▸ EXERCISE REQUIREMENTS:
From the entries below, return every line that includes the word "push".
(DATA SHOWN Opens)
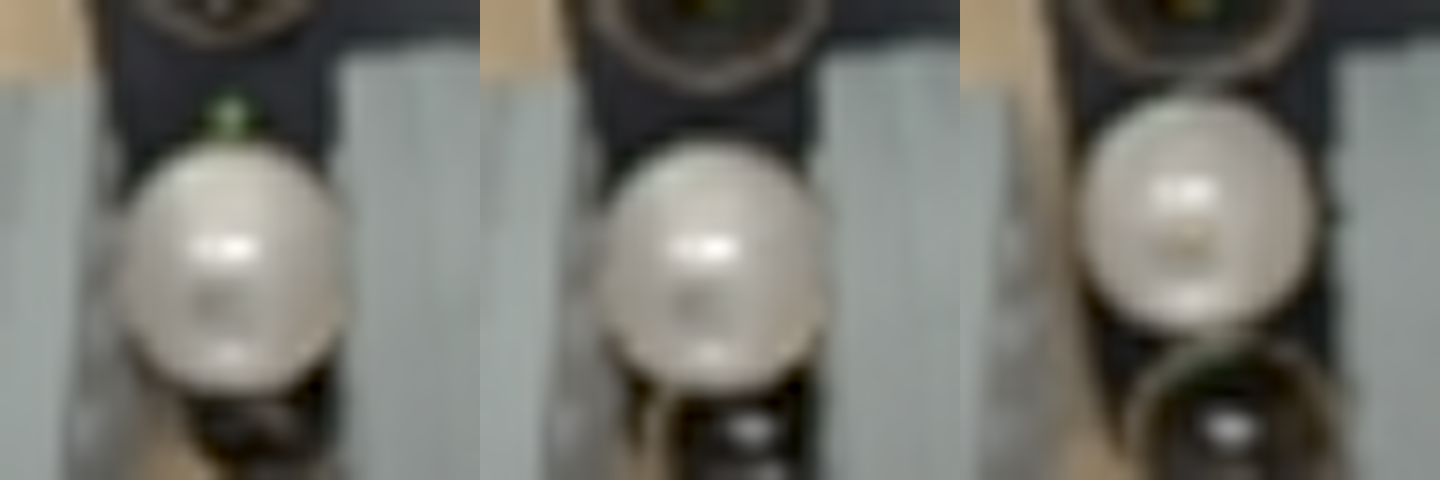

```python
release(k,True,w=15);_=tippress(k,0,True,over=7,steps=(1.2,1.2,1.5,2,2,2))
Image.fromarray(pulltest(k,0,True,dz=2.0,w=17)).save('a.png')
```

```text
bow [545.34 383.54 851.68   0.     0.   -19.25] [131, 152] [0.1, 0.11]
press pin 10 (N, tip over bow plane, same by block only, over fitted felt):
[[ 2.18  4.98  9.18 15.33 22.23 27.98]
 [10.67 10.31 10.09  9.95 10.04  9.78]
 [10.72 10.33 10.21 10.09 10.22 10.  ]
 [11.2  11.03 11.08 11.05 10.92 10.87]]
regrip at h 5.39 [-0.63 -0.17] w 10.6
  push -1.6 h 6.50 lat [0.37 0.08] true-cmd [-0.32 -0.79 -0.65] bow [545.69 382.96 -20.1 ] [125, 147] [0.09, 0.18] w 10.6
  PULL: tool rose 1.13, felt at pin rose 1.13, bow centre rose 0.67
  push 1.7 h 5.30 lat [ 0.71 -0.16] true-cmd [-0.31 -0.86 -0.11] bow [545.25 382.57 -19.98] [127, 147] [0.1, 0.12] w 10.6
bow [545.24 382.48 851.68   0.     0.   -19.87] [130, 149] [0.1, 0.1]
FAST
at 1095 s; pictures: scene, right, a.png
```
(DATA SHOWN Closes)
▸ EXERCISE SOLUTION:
  push -1.6 h 6.50 lat [0.37 0.08] true-cmd [-0.32 -0.79 -0.65] bow [545.69 382.96 -20.1 ] [125, 147] [0.09, 0.18] w 10.6
  push 1.7 h 5.30 lat [ 0.71 -0.16] true-cmd [-0.31 -0.86 -0.11] bow [545.25 382.57 -19.98] [127, 147] [0.1, 0.12] w 10.6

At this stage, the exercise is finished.